My understanding is the following. They want to determine the next state of the order book. So, they need to know which order comes first.

One way to find which order arrives first could be to generate a new $X_i$ for all $i \in \mathcal{I}$, and to identify the smallest. This would not be efficient. The alternative that they mention relies on $$ p_k := {\rm Pr}[\min (X_i : i \in \mathcal{I}) = X_k] = \frac{\lambda_k}{\sum_{i \in \mathcal{I}} \lambda_i}, $$ which provides the probability that the $k$th is the smallest. Obviously, these probabilities sum to one.
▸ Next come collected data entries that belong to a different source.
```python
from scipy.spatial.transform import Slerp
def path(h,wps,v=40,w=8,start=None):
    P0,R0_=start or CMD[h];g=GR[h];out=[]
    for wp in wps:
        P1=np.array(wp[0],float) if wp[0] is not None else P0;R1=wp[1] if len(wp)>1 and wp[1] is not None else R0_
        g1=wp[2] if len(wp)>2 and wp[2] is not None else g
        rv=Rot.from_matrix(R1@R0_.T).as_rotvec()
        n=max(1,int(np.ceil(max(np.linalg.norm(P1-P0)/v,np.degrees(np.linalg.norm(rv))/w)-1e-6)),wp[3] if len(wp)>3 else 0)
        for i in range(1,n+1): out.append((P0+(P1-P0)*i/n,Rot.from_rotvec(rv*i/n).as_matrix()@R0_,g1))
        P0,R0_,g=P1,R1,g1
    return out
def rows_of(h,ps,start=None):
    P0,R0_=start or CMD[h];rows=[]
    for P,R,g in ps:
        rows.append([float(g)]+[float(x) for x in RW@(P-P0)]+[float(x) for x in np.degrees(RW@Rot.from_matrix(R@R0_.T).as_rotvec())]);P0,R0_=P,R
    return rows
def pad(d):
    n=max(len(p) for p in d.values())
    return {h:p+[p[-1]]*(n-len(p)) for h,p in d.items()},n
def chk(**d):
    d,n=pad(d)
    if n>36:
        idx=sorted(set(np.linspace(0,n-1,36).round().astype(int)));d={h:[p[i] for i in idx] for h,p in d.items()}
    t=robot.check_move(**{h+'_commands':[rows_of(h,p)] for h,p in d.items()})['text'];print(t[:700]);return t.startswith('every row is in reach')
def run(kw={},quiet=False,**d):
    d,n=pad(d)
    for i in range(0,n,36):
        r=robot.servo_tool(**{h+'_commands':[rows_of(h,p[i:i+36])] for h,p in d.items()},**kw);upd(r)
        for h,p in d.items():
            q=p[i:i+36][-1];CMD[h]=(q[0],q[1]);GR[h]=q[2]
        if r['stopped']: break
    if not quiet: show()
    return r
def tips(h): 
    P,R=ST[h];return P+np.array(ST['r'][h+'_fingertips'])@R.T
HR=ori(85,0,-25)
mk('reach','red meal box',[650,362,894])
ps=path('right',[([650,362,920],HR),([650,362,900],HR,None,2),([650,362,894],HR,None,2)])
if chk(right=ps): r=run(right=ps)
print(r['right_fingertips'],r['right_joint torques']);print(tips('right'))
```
The idea is to partition the interval $[0, 1]$ into disjoint segments of size $p_k$, one for each order $k$. To determine which order comes first, one just needs to sample a uniform random variable on $[0,1]$, and determine in which segment it belongs.

Edit: example of determination of the first order
Suppose that $\mathcal{I} = \{1, 2, 3\}$, and $\lambda_1 = 2, \lambda_2 = 5, \lambda_3 = 3$. So, $p_1 = 0.2, p_2 = 0.5, p_3 = 0.3$, and the segments are [0, 0.2], (0.2, 0.7] and (0.7, 1].
Let $u$ denote the value sampled from the uniform distribution. If $u \in [0, 0.2]$ then $k = 1$, if $u \in (0.2, 0.7]$ then $k = 2$, and if $u \in (0.7, 1]$ then $k = 3$.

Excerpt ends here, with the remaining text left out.